Structure and RTE for SLS

When defining the RTE of SLS, we start at level M2. As the RTE defines instantiation semantics, it defines the transition from M1 to M0. We assume an underlying mechanism that can instantiate objects from classes, which is called MOF-VM. It is explained in more detail in the next section. For the RTE we describe which MOF-VM classes to use on M1, which implies the possible MOF-VM objects on M0. The crossing of the level boundary between M1 and M0 is done by the MOF-VM semantics. At level M2 it is not possible to define M1 classes. Therefore, at M2 we define a mapping from language concepts to RTE (see Fig. 3). This mapping is applied for the actual language instance, which yields the RTE at level M1 (see Fig. 4). Being a mapping, the RTE is defined on M2, and still depends on the language instance on M1. In Fig. 3, the dependent elements are active and passive classes as well as the system. The dependency in all cases are the available attributes. Please note that the mapping for SLS classes is not as trivial as for UML classes, as we need to take care of concurrency by including program counter (pc), call stack and time in the classes. For methods, we define a local element mapping to stack frames.

Fig. 4.

RTE for the sample language instance

Figure 4 shows how the RTE mapping is applied to our sample language instance at level M1. The RTE mapping defined at M2 is now applied, and yields the MOF-VM classes \(RT\_Factory\), \(RT\_Product\), \(RT\_Production\), and StackFrame. Using this RTE, it is straightforward to instantiate the MOF-VM classes, yielding the situation at time 45 at level M0 as shown in Fig. 2.

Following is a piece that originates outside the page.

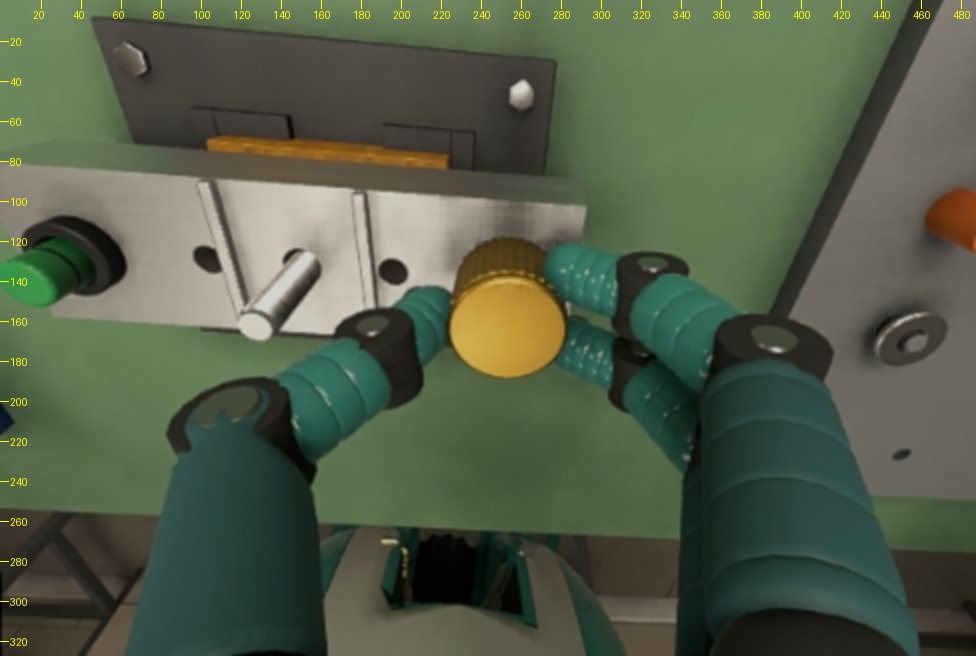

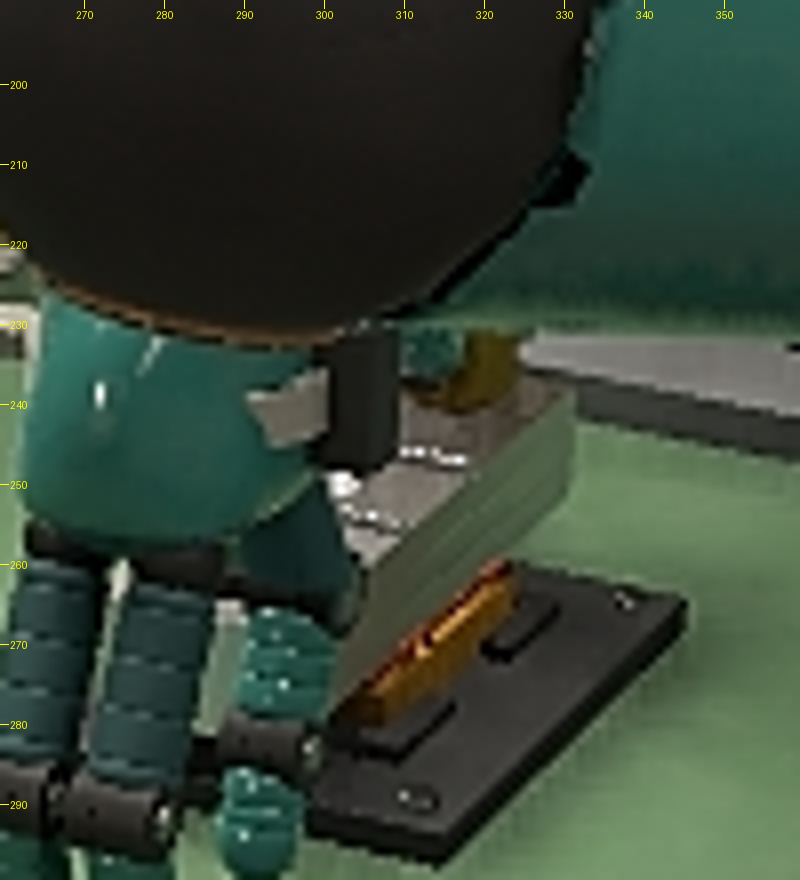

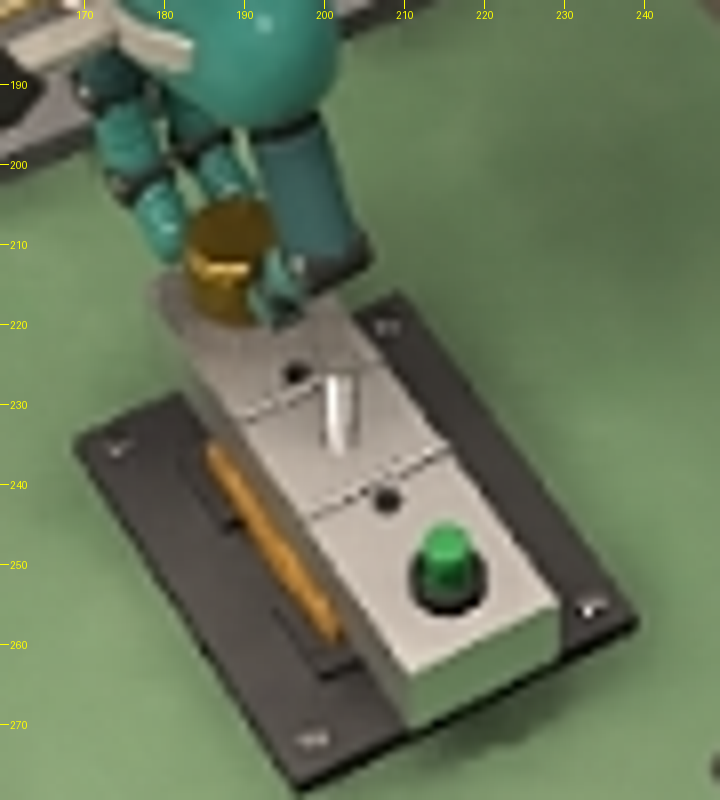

This way, the RTE is defined at M2 as a mapping from the language instance on M1 to MOF-VM classes on M1, which then get instantiated at M0. Any mapping notation can be used, for example QVT [11]. In this article, we use an ad-hoc notation in order to explain the main idea.

The same approach is used for handling initial states and final states. All these states have to be formed according to the RTE. They are also given by mappings that are defined on level M2, and applied on level M1. Finally, initial states and final states are used on level M0.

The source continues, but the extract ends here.